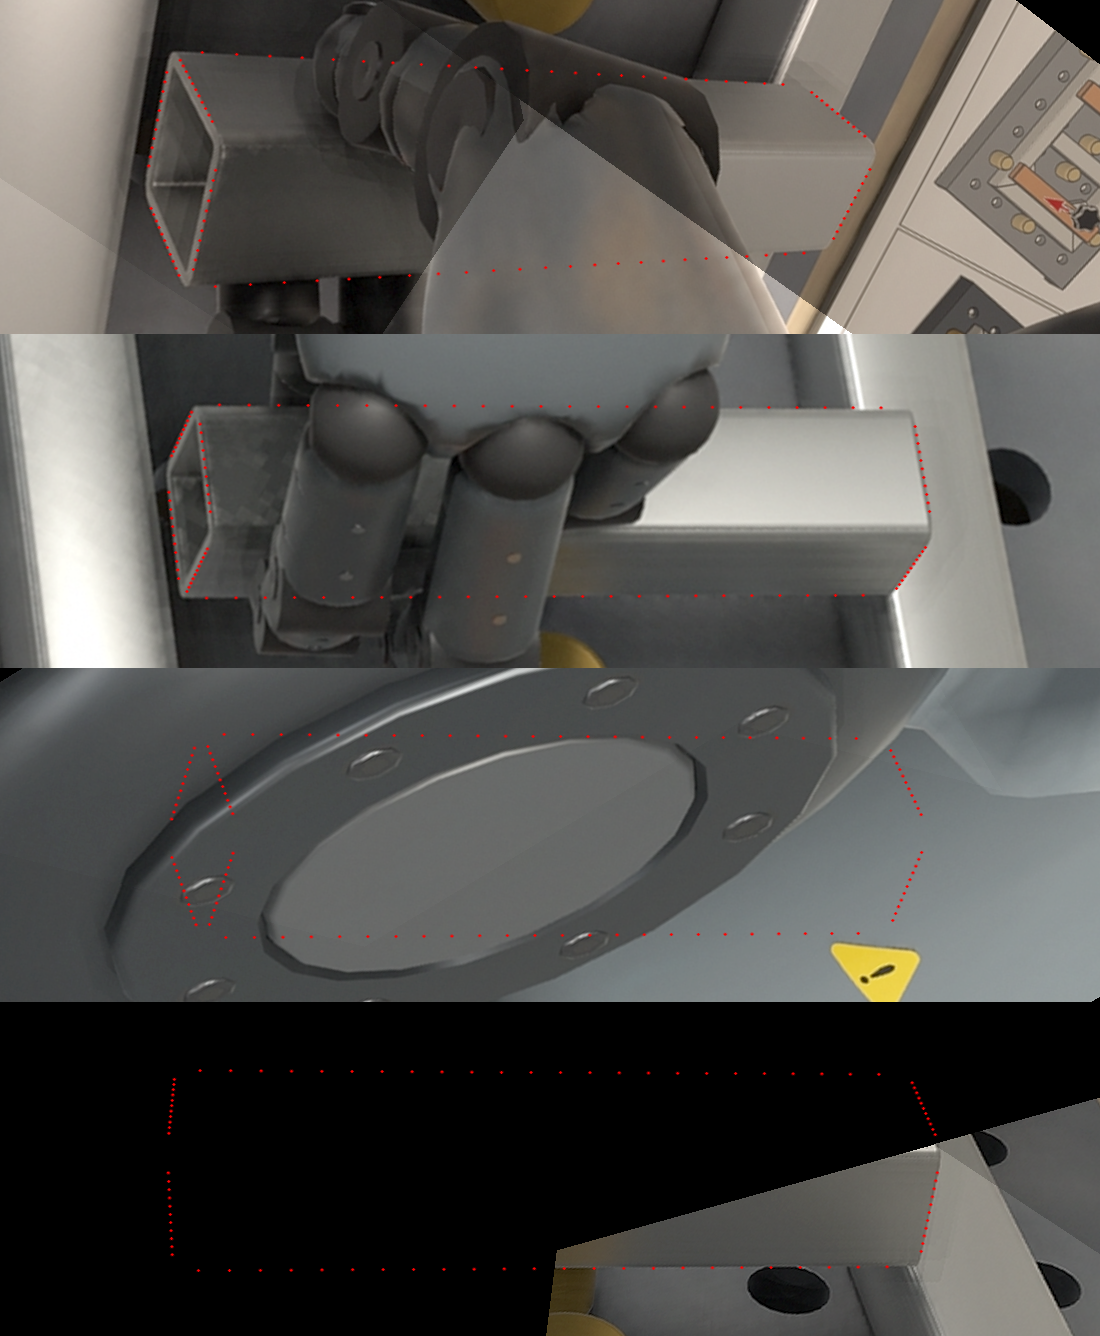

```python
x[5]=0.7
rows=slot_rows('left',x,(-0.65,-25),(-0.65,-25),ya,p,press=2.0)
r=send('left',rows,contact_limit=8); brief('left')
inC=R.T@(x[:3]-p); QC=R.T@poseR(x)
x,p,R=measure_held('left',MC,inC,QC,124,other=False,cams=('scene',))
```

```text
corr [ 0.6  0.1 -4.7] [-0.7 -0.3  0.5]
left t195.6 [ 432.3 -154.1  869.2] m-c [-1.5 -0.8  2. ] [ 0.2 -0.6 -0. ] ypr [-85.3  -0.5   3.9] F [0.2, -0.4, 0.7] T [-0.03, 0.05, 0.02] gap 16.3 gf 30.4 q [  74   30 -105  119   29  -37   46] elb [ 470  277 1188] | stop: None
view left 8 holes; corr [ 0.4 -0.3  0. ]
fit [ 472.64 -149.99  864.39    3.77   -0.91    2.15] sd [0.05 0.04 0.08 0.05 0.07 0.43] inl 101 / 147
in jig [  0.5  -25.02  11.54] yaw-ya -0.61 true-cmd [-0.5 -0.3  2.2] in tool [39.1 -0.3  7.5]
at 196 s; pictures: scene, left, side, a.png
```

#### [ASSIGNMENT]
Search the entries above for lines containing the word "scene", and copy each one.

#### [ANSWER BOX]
x,p,R=measure_held('left',MC,inC,QC,124,other=False,cams=('scene',))
at 196 s; pictures: scene, left, side, a.png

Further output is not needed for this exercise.